Truth Alone Prevails. Until, of course something jucier comes along.

Contrary to popular belief, The Clean Chit, that irrepressible vote-of-confidence that all political parties seem to dole out to their controversial and beleaguered doyens frequently, isn’t just a bland pat-on-the-back or a rally of support on TV. (And it isn’t an unwritten and unsoiled drycleaner’s-receipt-sized paper either, in case you were translating “Clean Chit” quite literally in your head). It is a historical document, one that bears a total absolution from all crimes and misdemeanours, real or perceived, past or present (or future) of the alleged offender by his peers.

And by document, I mean just that. Given its supreme significance in the way political business is being carried out in our country today, I have managed to smuggle out a template copy from the Lok Sabha Library. Ladies and Gentlemen, presenting to you –


The Clean Chit

(template created August 15, 1947. Last modified November 30, 2012 for subject Robert Vadra. Do not change template without prior approval.)


It is our great pleasure to grant this Clean Chit to (optionalHonourable to be used if the subject uses Z+ security) Shri/Smt _________________ (henceforth called Clean-Chitee), <<mention relationship, e.g. son of, daughter of, son-in-law of, daughter-in-law of, brother of, phoopa-ji of etc.>> of Shri/Smt ___________________ (optional – previous awardee of Clean Chit relating to <<mention alleged past crime and misdemeanour>>. In case multiple Clean Chits have been issued to the family, state the most notable one, i.e. the one associated with the greatest alleged loss of money, mortality or modesty to the nation) for his/her alleged role in the <<mention alleged current crime and misdemeanour>>. We abhor the insinuations made against <<insert Clean-Chitee’s name>> regarding this issue, and dismiss the allegations categorically with the contempt and without the due diligence it deserves. <<Insert Clean-Chitee’s name>> has been handcrafted by The Maker Himself and, as such, embodies all the virtues of the One who made him/her. All those behind these charges are despicable morons not fit to be called human, and unworthy of even an unbranded woollen-acrylic-nylon mix Made-in-China monkey cap when Hell, the domicile of their afterlife, freezes over.

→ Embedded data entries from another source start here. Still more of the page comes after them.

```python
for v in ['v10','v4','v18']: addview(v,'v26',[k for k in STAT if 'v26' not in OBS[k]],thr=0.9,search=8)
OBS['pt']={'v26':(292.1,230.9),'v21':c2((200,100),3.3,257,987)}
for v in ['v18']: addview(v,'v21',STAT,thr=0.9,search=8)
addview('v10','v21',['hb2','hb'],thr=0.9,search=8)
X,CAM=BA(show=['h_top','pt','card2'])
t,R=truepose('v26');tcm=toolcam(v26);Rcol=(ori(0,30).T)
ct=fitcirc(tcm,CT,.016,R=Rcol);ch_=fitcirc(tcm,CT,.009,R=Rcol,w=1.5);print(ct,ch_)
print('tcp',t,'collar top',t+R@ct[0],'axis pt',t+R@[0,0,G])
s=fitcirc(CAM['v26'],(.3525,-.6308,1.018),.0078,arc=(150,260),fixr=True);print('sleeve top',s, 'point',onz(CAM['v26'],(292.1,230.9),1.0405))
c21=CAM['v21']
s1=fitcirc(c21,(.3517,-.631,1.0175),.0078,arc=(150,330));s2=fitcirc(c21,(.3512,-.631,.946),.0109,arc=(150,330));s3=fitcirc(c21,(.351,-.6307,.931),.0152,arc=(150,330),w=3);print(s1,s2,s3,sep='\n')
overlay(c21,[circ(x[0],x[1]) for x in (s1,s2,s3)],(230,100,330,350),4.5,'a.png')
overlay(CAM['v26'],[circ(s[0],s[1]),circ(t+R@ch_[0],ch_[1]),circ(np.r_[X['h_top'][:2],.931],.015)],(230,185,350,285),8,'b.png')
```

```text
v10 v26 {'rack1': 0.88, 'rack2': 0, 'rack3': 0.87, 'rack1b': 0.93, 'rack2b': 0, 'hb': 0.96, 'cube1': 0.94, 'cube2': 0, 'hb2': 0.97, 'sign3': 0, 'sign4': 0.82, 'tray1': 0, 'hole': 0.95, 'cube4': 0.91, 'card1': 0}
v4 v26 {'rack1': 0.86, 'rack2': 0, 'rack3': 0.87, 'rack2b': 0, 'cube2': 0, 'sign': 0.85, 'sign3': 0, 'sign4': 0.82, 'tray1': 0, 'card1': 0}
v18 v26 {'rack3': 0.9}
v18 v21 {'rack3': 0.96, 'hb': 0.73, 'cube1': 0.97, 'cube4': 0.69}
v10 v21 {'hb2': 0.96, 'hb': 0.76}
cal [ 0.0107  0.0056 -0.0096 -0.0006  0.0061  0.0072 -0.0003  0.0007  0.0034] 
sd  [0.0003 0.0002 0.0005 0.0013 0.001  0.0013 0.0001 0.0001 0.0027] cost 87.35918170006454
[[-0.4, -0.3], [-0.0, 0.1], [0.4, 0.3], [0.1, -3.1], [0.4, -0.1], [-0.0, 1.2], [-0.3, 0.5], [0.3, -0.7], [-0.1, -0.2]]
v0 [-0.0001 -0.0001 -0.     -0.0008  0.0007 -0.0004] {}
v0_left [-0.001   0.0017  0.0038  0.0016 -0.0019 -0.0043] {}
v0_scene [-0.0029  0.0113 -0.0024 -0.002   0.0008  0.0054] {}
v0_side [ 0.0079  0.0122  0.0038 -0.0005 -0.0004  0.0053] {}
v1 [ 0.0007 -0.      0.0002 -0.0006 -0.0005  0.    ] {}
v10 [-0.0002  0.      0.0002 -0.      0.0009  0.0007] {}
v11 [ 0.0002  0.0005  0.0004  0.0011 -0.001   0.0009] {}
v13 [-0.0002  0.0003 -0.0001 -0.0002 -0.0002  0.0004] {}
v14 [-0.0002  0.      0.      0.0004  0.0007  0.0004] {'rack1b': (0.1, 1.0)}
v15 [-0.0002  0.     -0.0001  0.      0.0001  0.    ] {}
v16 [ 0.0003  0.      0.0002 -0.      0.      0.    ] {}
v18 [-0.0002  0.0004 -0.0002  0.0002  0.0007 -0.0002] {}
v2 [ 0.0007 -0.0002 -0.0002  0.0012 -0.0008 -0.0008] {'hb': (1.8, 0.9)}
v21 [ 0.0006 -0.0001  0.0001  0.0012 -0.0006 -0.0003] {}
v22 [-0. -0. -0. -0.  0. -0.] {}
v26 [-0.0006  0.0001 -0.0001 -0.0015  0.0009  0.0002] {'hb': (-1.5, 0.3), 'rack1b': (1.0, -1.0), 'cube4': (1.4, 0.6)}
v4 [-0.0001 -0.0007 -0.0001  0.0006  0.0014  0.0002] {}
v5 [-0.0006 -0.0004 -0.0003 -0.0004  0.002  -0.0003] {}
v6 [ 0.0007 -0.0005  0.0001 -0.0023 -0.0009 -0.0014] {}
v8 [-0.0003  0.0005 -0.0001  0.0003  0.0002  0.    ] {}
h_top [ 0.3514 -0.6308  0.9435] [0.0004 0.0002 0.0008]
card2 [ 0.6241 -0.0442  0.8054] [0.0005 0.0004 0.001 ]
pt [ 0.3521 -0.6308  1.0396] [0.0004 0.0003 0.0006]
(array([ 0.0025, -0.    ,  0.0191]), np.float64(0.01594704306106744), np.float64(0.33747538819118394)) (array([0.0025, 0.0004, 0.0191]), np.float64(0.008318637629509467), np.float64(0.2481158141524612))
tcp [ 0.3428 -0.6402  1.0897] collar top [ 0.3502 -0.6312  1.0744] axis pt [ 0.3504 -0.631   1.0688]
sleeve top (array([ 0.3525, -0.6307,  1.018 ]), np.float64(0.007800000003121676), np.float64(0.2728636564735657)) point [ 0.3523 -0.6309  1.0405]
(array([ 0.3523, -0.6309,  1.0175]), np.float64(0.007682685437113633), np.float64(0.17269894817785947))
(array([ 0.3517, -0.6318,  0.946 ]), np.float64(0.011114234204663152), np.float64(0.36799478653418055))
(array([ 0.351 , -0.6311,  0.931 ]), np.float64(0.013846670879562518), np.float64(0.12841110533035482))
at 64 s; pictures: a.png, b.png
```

<<Insert Clean-Chitee’s name>> is an upright and modest person and it is below his/her dignity to even acknowledge, let along explain his/her position on, these innuendos that have been leveled against him/her. As a result, they are being summarily dismissed, with total contempt we might add, by us – the absolute custodians of morality, principle and fact – self-appointed though we may be.

(If alleged current crime and misdemeanour is too real to ignore, and the alleged involvement of the Clean-Chitee in the matter as abyssal as Ekta Kapoor’s is to TV serials, please add) – Clearly, the <<mention current crime and misdemeanour>> is a criminal conspiracy hatched by the enemies of the Republic of India with the sole intent of destroying the good name of <<insert Clean-Chitee’s name>>. It smacks of the underhand machinations of the morally bankrupt and <<choose from – inept past government, inept previous administration, corrupt corporate houses, anarchic opposition, deranged Narendra Modi, hysterical Mamata Banerji, psychopathic Sonia Gandhi>>.

With this declaration, we rule that <<insert Clean-Chitee’s name with full title>> is not only wiped clean of the all that feces that has been tossed at him by these nefarious monkeys, but is also smelling of nothing other than roses and sandalwood. As he/she always had in the past, and as he/she always will in the future.

Signed by <<mention the name of the political organization Clean-Chitee is congenitally attached to>>        

Release to Media before the 8 pm news cycle.